No. 19: “I’m A Train” by Albert Hammond, No. 31.
No. 20: “Music Eyes” by Heartsfield, No. 95.
No. 22: “Roll It” by Nino Tempo & 5th Ave. Sax, did not chart.
No. 23: “Skybird” by Neil Diamond, No. 75.
No. 24: “Loving Arms” by Kris Kristofferson & Rita Coolidge, No. 86.
No. 25: “You’re So Unique” by Billy Preston, No. 48.
No. 26: “When The Morning Comes” by Hoyt Axton, No. 54.
No. 27: “All The Kings And Castles” by Shawn Phillips, did not chart.
No. 28: “Stone Country” by Johnny Winter, did not chart.
No. 29: “Invisible Song” by the Rainbow Canyon Band, did not chart.
No. 30: “Pepper Box” by the Peppers, No. 76.

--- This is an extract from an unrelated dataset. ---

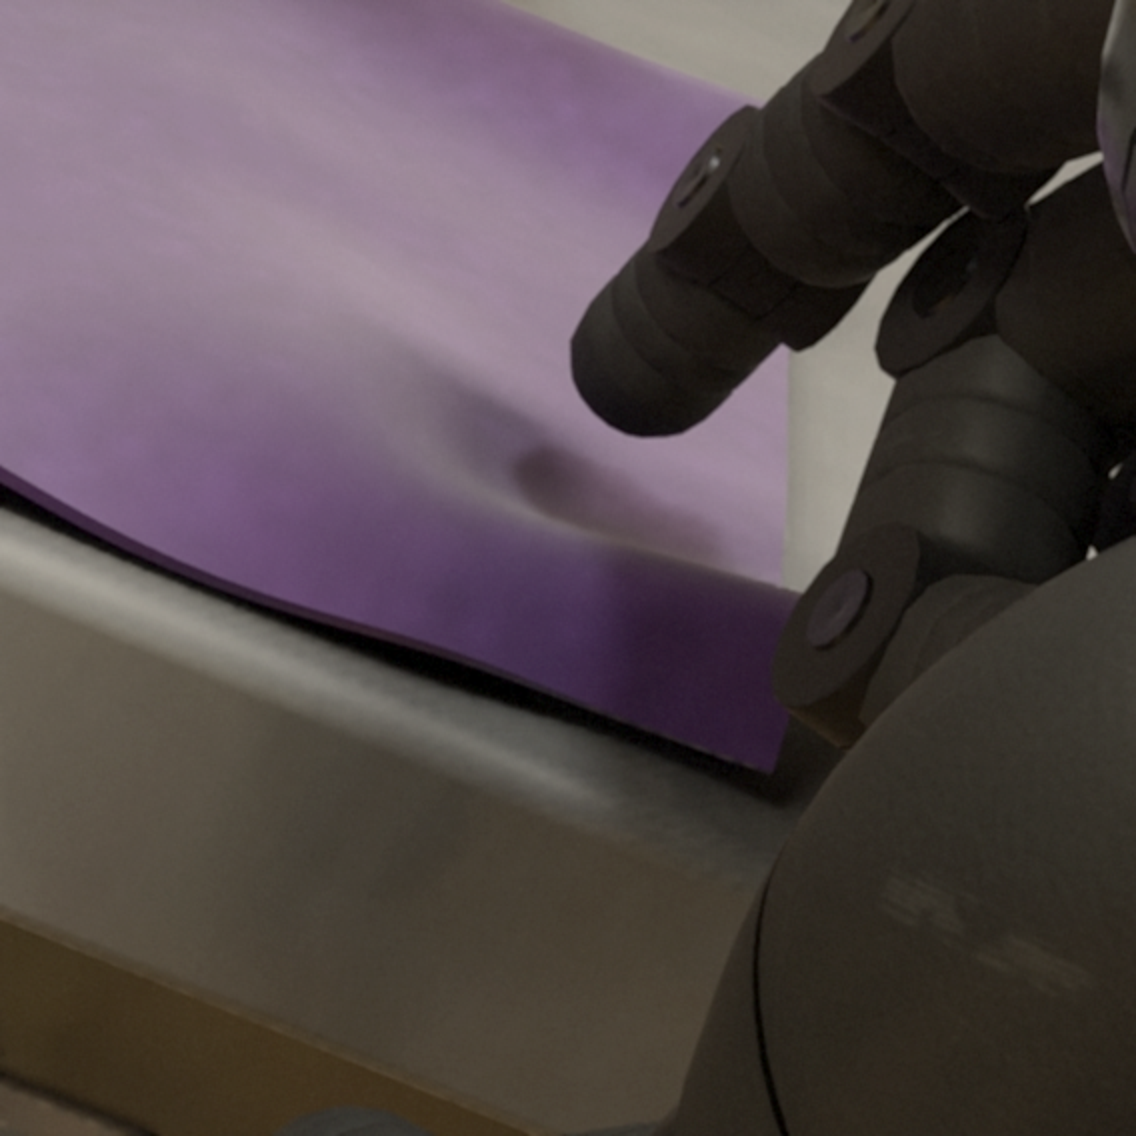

Seven of those records were unfamiliar to me, though I knew most of the performers and one of the songs. I’d never heard of the Rainbow Canyon Band (listed only as “Rainbow Canyon” on the KUPK survey) or the Peppers. And I’ve known the song “Loving Arms” for years, but I’d never heard Kris and Rita’s cover. So after sharing “Roll It” last Saturday, I went and found videos of the six remaining unfamiliar records. Then, even though the Shawn Phillips track was one that I knew, I posted a video of it because it was one of those listed that did not chart in Billboard.

The Rainbow Canyon Band, according to the YouTube poster, was a well-known Cleveland group that came to the attention of James Gang drummer Jim Fox, who produced “Invisible Song” and brought James Gang guitarist Tommy Bolin to the sessions. The Peppers, according to Joel Whitburn’s Top Pop Singles, were an instrumental duo from Paris; “Pepper Box” was the duo’s only charting single.

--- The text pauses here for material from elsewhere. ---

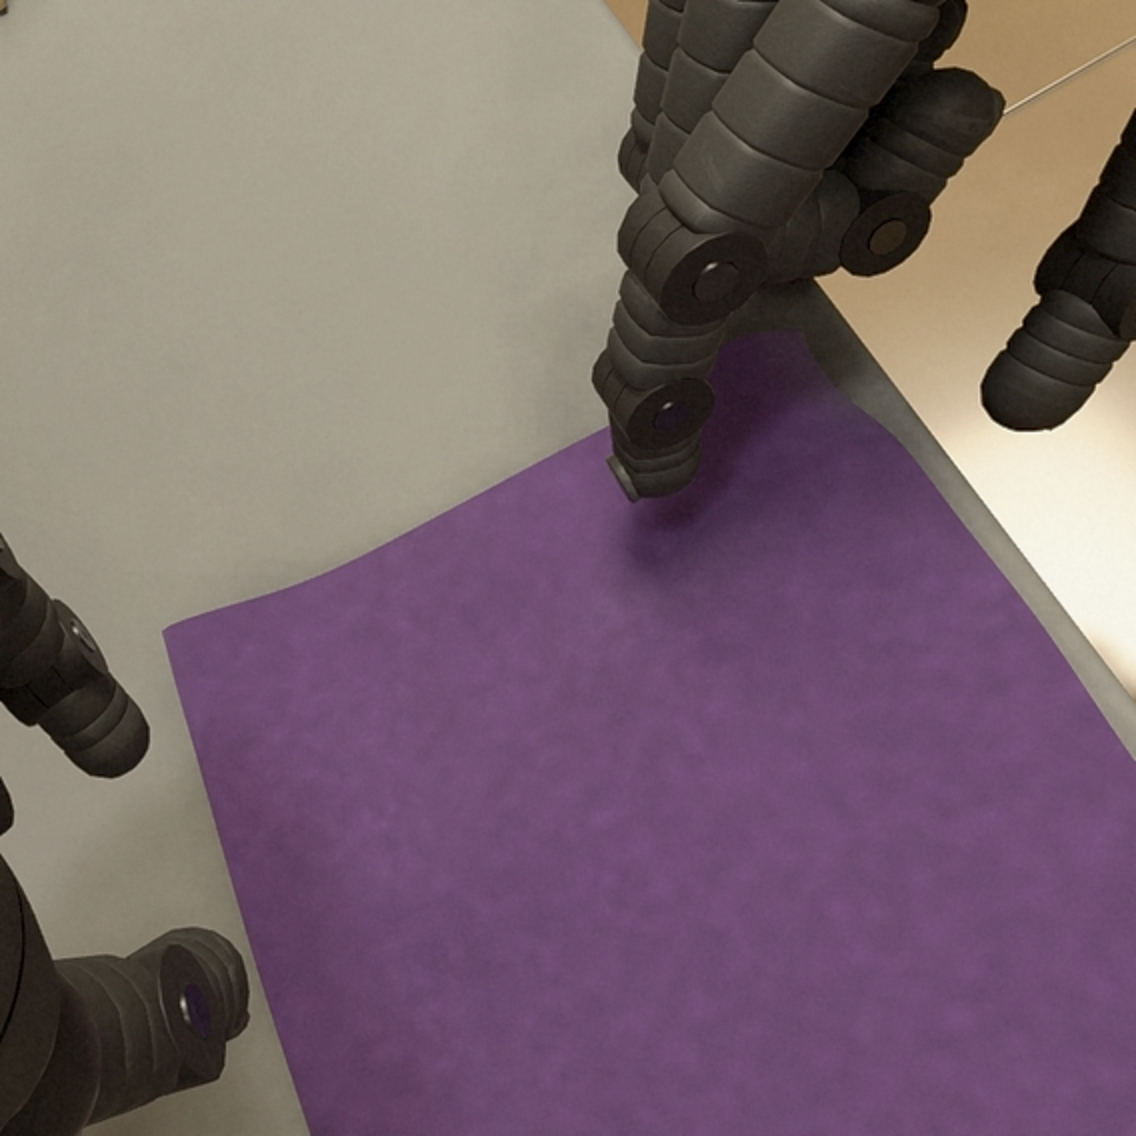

As I noted last week, I’m not a chart maven; I do have a sense that the KUPK survey is odd in hosting so many singles that out-perform their national ranking. And I noticed a couple of other things that intrigued me about the KUPK survey.

First, in addition to the “Pop & Contemporary” listing, the survey – seen here – had a ten-record listing for easy listening and a twenty-record listing for country, so just from those three lists, it’s evident that the station had vastly different sorts of programming for different day-parts, something not at all rare for small town stations (and, by our estimate based on the 1970 and 1980 censuses listed at Wikipedia, Garden City had about 16,000 residents in 1974).

Supporting that assumption are three notes in the text at the top of the survey: “Capt. Weird, Roger Unruh” offered listeners the program Rock Garden on Saturday nights from 10:30 p.m. to 4 a.m.; Jim Throneberry, the “Morning Mayor” was on the air from 7 to 9; and a new voice on the station was that of Bob Hill, who ran the Country Show from 5:30 to 10 p.m. (And I wonder if some of the records in the “Pop & Contemporary” listing might not have been heard on Capt. Weird’s Rock Garden.)

Here’s a guess at KUPK’s weekday: A morning show with news and farm reports from 4 to 7 a.m. followed by Jim Throneberry until 9 a.m., and then maybe easy listening (with some news at noon) until 5 p.m. After more news, country music from 5:30 to 10 p.m. Then more news, and “Pop & Contemporary” until 4 the next morning. (Perhaps on the FM side; the AM side went off the air at sunset, as friend and faithful reader Yah Shure notes below.)

After pondering that, I took a closer look at the “Pop & Contemporary” listing, and I was struck by the volatility of the survey. Of the thirty records listed, sixteen were new to the survey that week, including two in the top ten: Blue Swede’s “Hooked On A Feeling” and Rick Derringer’s “Rock & Roll, Hoochie Koo.” I’d love to have seen the KUPK surveys from the week before and the week after, but unfortunately, the March 15, 1974, survey is the only one from KUPK available at the Airheads Radio Survey Archive, and a quick Googling found no others (although I did learn that the Davis Sisters of nearby Meade, sponsored by KUPK, won the 1973 Kansas State Fair Talent Contest).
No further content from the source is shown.